03 - MPI with `mpi4py`
Section 3.1: Introduction to MPI and mpi4py
Key Concept
MPI (Message Passing Interface) is a standard for parallel computing that enables processes to communicate and synchronize with each other. mpi4py
is a Python binding to the MPI standard, allowing Python code to leverage parallel processing capabilities.
Topics
- Distributed Memory: Understand that each process has its own memory space.
- Communication: Learn about sending and receiving data between processes.
- Collective Operations: Familiarize yourself with common operations like
broadcast
,scatter
, andgather
. Process Management: Understand how processes are launched and managed within an MPI application.
In-session Exercise: Consider how you would divide a large dataset among multiple processes. What communication strategy would you use?
- Common Pitfall: Incorrectly handling data distribution can lead to data races or incomplete results.
- Best Practice: Use
MPI.Comm_rank()
to identify the process ID for tailored computations.
Section 3.2: Basic MPI Workflow
Key Concept
This section outlines the fundamental steps involved in writing a simple parallel program using MPI.
Topics
- Initialization: Explain the need to initialize the MPI environment.

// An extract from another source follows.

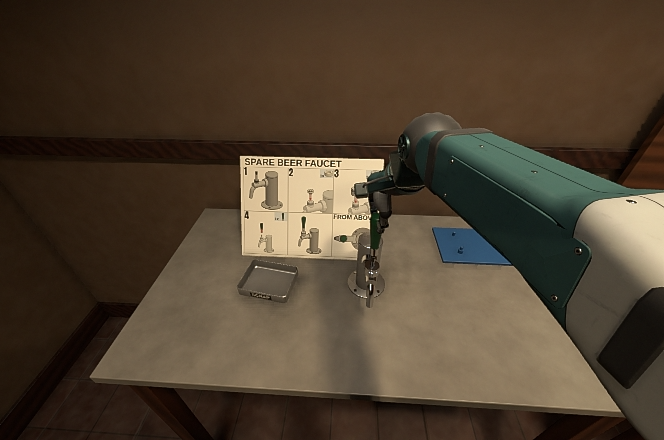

- Communication Setup: Describe how to define communication patterns between processes.
- Task Decomposition: Discuss dividing the overall problem into smaller tasks for parallel execution.
- Finalization: Explain the importance of properly terminating the MPI environment.
Section 3.3: Data Structures in Parallel
Key Concept
Choosing appropriate data structures is crucial for efficient parallel programming.
Topics
- Global vs. Local Data: Differentiate between data accessible to all processes and data specific to a single process.
- Data Partitioning: Explore techniques for dividing data among processes (e.g., domain decomposition).
- Synchronization Primitives: Introduce concepts like barriers and locks for coordinating parallel operations.
- Data Alignment: Briefly mention the importance of data alignment for performance.
Section 3.4: Common MPI Patterns
Key Concept
Several common patterns arise in parallel programming, offering reusable solutions for frequently encountered problems.
Topics
- Data Parallelism: Explain how to apply the same operation to different parts of the data.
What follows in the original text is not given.